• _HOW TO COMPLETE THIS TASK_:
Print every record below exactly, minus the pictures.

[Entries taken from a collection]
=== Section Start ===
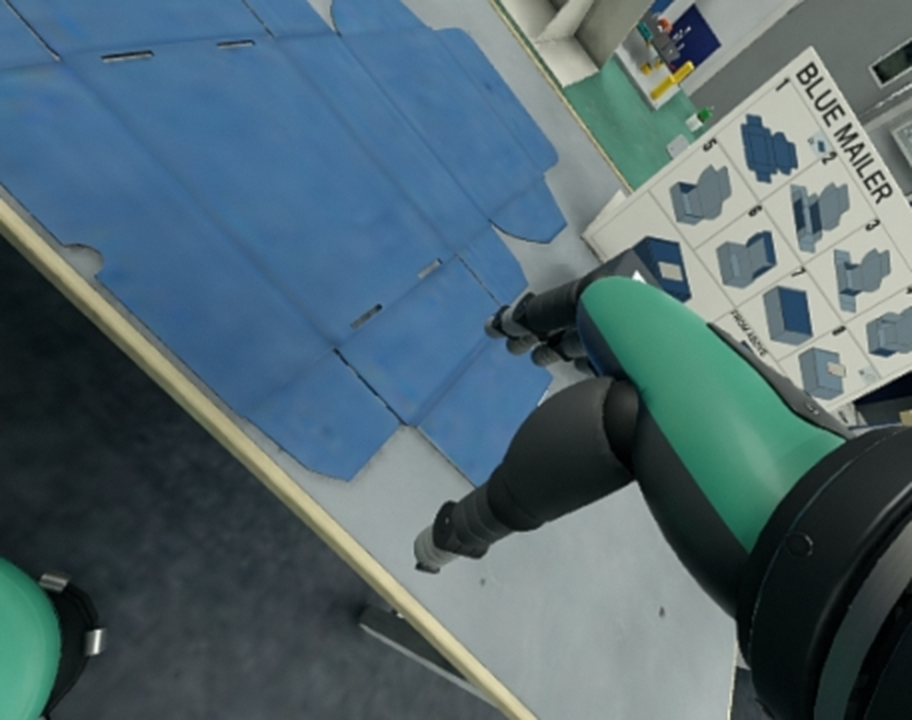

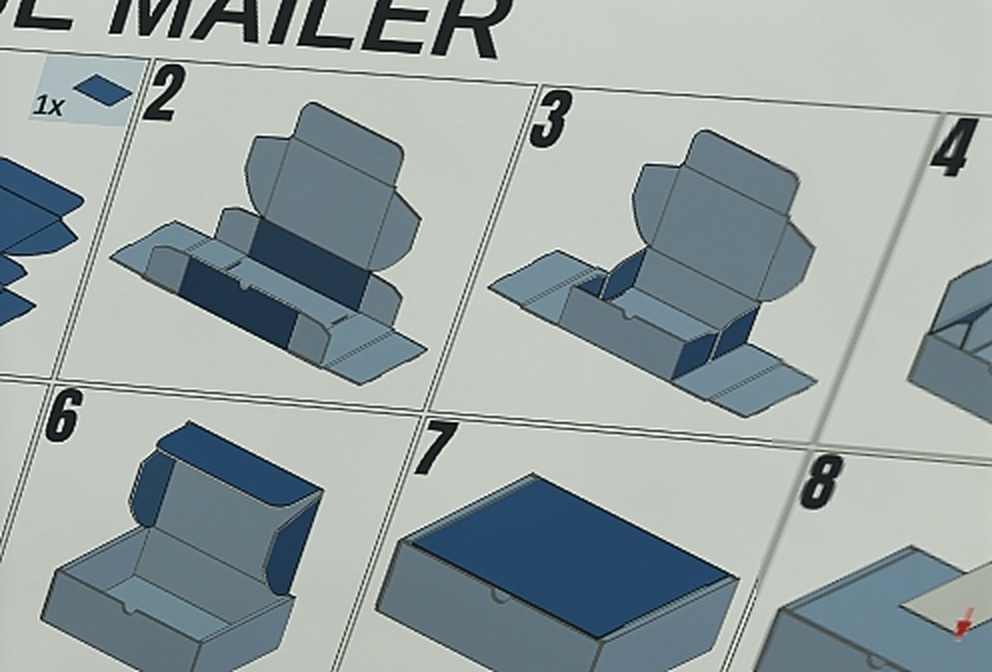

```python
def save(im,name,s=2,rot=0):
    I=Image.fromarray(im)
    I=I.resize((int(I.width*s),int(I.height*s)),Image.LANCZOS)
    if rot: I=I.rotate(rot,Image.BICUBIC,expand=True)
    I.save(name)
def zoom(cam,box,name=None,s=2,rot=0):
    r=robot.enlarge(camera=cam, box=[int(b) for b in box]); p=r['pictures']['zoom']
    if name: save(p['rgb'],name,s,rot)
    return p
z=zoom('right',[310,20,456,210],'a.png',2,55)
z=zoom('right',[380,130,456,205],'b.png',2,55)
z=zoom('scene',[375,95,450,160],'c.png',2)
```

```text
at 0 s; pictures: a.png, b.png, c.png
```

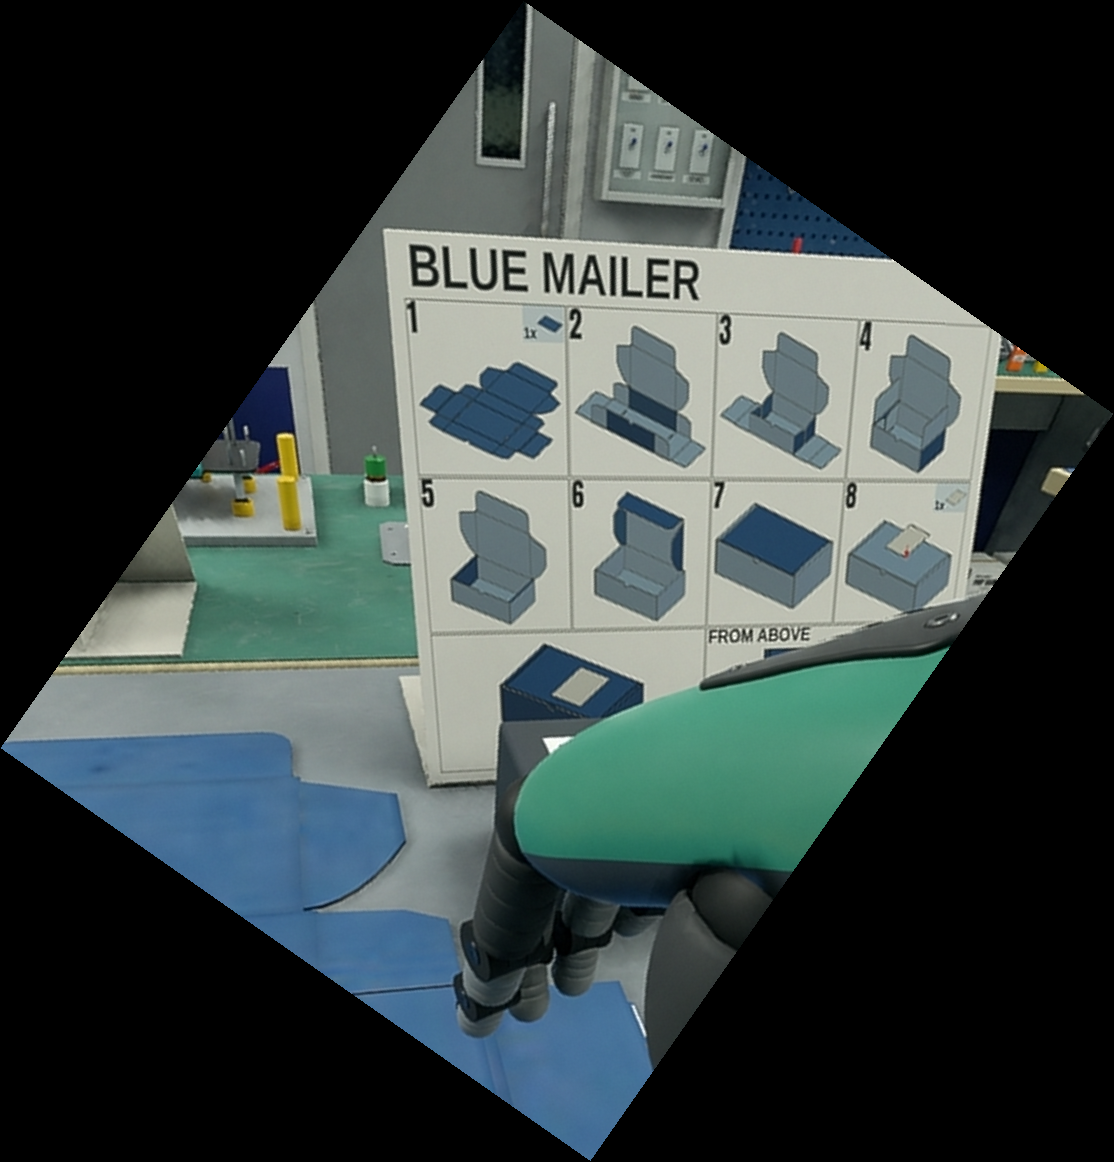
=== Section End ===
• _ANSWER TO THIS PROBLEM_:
```python
def save(im,name,s=2,rot=0):
    I=Image.fromarray(im)
    I=I.resize((int(I.width*s),int(I.height*s)),Image.LANCZOS)
    if rot: I=I.rotate(rot,Image.BICUBIC,expand=True)
    I.save(name)
def zoom(cam,box,name=None,s=2,rot=0):
    r=robot.enlarge(camera=cam, box=[int(b) for b in box]); p=r['pictures']['zoom']
    if name: save(p['rgb'],name,s,rot)
    return p
z=zoom('right',[310,20,456,210],'a.png',2,55)
z=zoom('right',[380,130,456,205],'b.png',2,55)
z=zoom('scene',[375,95,450,160],'c.png',2)
```

```text
at 0 s; pictures: a.png, b.png, c.png
```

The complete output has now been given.